A known method for producing phosphoric acid, which includes decomposition of phosphate raw materials at b5-95 ° C with circulating phosphoric acid and a mixture of circulating pulp and sulfuric acid containing 2-10% H2SO4, separating parts of the pulp for recycling And filtering the rest of the part with separation of the Acid. From the hemihydrate Calcium Sulphate JTI ..

The disadvantage of this method is the isolation of an unstable hemihydrate and, accordingly, gypsum filtering after 7-10 days of operation of the filter.

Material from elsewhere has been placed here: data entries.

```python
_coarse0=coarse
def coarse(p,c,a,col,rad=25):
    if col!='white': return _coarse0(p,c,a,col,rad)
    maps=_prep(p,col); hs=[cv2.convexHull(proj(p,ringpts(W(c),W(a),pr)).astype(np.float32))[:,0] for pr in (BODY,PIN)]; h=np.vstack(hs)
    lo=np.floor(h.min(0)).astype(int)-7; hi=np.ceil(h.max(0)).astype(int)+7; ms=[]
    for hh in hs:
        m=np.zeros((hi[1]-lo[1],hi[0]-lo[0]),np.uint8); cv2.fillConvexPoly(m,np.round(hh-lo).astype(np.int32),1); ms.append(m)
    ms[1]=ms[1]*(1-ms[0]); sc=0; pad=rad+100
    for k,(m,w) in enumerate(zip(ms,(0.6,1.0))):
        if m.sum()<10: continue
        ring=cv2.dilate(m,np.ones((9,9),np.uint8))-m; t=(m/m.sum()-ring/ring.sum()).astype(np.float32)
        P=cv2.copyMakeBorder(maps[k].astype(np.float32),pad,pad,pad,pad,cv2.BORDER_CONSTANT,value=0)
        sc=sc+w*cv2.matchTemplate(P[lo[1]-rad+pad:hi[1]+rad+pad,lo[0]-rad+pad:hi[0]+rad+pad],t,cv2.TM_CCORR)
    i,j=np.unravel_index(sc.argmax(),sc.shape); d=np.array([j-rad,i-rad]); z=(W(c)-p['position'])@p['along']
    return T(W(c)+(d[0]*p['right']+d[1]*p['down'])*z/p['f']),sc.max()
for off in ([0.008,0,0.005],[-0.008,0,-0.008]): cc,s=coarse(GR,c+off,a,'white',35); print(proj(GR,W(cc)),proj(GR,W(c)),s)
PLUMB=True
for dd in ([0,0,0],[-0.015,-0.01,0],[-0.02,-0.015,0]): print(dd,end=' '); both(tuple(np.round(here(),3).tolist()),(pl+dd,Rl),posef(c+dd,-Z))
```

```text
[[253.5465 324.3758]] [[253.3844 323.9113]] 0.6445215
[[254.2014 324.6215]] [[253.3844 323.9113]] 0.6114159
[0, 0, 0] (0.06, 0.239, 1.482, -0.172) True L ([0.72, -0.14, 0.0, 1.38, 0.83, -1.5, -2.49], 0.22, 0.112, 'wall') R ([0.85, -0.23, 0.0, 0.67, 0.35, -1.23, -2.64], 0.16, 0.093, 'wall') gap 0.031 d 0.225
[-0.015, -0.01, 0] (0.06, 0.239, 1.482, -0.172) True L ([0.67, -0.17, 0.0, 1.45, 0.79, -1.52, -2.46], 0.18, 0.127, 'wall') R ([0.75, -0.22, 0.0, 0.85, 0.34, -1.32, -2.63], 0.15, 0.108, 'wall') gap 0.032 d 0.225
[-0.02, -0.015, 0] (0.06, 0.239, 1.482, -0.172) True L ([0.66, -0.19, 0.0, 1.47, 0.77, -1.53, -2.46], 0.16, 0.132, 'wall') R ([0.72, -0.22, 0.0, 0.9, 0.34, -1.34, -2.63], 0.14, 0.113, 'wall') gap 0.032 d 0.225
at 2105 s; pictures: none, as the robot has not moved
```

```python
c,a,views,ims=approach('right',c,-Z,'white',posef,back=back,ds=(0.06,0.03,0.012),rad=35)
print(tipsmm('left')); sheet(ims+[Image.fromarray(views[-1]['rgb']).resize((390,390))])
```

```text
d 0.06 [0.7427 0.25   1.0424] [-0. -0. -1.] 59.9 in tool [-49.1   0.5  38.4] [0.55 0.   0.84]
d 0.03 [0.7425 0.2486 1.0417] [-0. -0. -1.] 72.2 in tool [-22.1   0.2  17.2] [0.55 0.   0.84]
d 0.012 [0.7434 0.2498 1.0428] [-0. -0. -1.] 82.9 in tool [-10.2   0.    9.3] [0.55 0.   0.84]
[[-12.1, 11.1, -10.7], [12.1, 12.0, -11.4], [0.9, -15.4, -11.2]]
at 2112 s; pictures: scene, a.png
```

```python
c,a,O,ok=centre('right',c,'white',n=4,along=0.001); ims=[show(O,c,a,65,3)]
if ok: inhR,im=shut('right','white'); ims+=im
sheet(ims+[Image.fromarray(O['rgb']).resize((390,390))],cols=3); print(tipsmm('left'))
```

 A method for producing phosphoric acid is excluded, including the decomposition of phosphate raw material at 104-115C with a mixture of circulating phosphoric acid, circulating pulp and sulfuric acid containing 5-15% HjSO, separating a part of the pulp for recycling and filtering the rest of the acid with separating the acid from calcium sulfate 2T calcium hydrate .

The disadvantages of the known method are a decrease in the degree of extraction into the solution with an increase in the concentration of phosphoric acid from 32 to 42%, as well as an increase in the loss of fluorine due to an increase in its content in the waste sediment of the calcium sulfate hemihydrate.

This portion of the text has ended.